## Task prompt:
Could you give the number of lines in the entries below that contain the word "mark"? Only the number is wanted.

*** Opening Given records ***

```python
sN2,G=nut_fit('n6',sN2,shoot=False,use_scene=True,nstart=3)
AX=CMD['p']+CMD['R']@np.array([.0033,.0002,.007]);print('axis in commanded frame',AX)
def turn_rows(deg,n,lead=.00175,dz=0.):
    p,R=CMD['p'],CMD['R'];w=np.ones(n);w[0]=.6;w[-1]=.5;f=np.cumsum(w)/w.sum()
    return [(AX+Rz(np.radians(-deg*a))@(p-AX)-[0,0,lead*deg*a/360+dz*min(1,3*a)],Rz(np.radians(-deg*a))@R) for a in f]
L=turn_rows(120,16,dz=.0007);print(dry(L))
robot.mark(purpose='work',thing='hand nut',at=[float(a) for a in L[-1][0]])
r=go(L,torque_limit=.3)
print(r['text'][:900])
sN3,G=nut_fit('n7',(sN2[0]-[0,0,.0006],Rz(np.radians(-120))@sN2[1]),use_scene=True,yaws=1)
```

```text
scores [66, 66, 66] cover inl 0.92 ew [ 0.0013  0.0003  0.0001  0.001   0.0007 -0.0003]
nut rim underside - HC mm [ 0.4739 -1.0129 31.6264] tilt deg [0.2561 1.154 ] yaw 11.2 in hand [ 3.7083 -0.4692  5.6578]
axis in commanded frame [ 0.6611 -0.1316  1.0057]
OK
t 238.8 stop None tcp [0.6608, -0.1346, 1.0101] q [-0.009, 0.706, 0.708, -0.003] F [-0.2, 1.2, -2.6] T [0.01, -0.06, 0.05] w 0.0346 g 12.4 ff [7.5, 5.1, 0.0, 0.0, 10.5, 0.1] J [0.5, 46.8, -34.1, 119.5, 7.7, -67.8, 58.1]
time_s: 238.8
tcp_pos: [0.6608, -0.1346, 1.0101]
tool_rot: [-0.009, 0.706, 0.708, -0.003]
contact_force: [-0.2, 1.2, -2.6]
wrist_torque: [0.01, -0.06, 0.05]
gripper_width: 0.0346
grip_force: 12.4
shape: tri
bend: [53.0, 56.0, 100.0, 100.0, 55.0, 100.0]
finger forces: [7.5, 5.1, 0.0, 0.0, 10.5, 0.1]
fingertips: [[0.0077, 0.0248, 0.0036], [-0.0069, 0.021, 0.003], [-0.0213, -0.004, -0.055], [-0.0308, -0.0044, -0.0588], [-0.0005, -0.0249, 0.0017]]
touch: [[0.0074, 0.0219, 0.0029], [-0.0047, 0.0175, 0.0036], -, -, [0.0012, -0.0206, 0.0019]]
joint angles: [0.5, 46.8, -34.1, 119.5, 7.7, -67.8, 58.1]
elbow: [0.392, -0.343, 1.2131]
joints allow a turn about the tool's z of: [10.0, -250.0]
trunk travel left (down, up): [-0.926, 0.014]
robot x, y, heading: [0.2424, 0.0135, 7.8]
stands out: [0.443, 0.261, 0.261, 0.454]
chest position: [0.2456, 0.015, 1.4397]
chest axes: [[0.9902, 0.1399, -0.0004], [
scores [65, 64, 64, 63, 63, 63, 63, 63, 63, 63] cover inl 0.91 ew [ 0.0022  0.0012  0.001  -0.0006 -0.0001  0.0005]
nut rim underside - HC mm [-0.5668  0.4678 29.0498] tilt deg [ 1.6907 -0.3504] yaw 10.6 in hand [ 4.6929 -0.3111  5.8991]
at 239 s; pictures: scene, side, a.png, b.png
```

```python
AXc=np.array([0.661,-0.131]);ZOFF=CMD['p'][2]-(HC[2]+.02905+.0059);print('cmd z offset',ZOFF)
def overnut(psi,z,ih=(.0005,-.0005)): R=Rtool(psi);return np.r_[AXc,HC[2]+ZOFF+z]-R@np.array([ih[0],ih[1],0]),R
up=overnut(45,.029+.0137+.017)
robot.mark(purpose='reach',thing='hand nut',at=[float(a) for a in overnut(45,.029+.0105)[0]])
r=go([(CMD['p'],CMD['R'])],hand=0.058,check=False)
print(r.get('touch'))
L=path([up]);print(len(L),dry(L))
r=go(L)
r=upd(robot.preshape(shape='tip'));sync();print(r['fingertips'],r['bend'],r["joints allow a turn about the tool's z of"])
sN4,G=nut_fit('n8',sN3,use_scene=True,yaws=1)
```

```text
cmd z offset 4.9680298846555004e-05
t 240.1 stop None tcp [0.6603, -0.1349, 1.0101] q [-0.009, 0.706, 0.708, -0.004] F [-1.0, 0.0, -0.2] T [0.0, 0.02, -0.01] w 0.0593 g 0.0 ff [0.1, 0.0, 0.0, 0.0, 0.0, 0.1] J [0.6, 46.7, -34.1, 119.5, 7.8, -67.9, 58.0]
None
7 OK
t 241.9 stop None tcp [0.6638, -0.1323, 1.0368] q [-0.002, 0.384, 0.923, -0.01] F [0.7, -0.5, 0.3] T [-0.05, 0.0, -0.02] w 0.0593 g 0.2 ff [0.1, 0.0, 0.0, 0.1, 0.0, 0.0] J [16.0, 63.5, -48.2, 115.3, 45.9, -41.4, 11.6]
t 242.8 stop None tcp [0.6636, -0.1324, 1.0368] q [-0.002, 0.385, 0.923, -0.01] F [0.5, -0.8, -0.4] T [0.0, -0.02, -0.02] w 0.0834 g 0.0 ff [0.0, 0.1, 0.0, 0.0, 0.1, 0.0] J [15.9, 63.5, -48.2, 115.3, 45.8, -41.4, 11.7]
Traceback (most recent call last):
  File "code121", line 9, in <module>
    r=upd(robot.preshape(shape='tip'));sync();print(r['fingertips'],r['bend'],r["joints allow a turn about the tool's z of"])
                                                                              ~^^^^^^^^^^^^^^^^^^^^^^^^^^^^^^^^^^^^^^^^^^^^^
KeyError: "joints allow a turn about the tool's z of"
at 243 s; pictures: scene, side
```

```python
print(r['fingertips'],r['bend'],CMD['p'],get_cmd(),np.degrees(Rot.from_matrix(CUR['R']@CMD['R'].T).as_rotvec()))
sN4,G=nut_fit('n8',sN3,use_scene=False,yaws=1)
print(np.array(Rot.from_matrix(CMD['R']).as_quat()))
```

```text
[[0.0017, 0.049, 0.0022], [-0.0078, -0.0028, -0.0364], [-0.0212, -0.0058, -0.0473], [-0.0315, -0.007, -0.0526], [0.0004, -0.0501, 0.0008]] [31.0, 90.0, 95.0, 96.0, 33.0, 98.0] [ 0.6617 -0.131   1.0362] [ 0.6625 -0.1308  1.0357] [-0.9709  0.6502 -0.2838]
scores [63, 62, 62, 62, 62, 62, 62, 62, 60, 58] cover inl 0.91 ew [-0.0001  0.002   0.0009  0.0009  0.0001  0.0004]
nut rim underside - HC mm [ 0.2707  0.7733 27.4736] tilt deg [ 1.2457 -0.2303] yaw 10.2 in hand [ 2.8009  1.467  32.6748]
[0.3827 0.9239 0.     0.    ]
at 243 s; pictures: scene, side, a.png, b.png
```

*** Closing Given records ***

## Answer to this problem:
2